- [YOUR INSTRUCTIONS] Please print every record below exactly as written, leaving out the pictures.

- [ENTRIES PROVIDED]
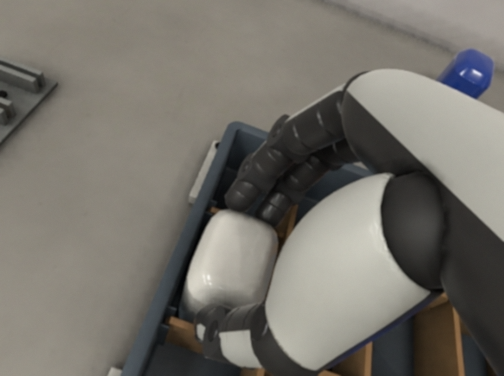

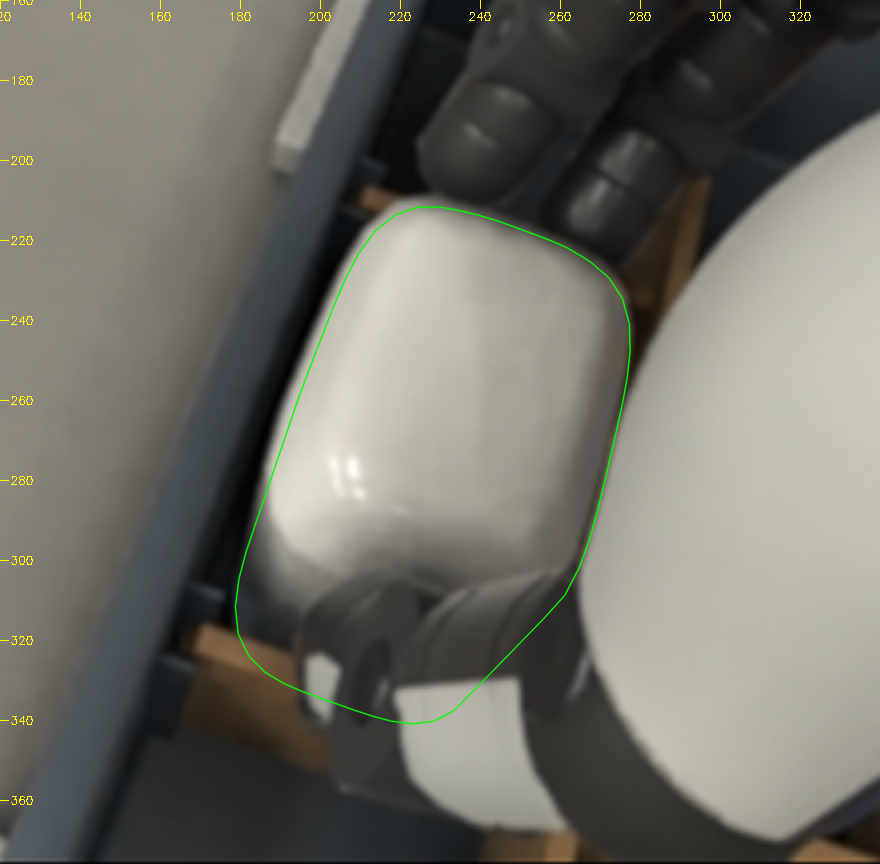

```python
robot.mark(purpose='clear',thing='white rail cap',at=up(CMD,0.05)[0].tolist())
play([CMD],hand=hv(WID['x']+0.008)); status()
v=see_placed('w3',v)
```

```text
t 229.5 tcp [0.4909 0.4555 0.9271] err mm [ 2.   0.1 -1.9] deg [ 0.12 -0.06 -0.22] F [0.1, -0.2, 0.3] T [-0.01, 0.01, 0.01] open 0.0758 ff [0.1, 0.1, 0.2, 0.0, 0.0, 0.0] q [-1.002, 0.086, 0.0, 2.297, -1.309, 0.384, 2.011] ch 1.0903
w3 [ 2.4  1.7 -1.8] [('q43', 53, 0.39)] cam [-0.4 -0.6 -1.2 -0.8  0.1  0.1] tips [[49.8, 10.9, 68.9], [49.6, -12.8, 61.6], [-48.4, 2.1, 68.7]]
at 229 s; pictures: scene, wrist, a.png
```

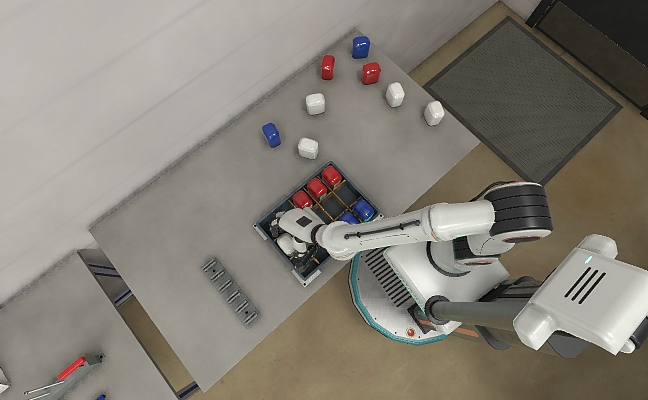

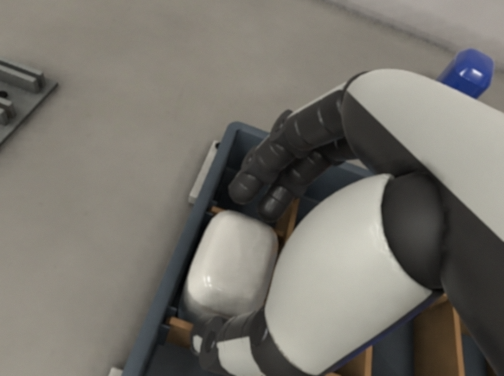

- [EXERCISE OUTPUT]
```python
robot.mark(purpose='clear',thing='white rail cap',at=up(CMD,0.05)[0].tolist())
play([CMD],hand=hv(WID['x']+0.008)); status()
v=see_placed('w3',v)
```

```text
t 229.5 tcp [0.4909 0.4555 0.9271] err mm [ 2.   0.1 -1.9] deg [ 0.12 -0.06 -0.22] F [0.1, -0.2, 0.3] T [-0.01, 0.01, 0.01] open 0.0758 ff [0.1, 0.1, 0.2, 0.0, 0.0, 0.0] q [-1.002, 0.086, 0.0, 2.297, -1.309, 0.384, 2.011] ch 1.0903
w3 [ 2.4  1.7 -1.8] [('q43', 53, 0.39)] cam [-0.4 -0.6 -1.2 -0.8  0.1  0.1] tips [[49.8, 10.9, 68.9], [49.6, -12.8, 61.6], [-48.4, 2.1, 68.7]]
at 229 s; pictures: scene, wrist, a.png
```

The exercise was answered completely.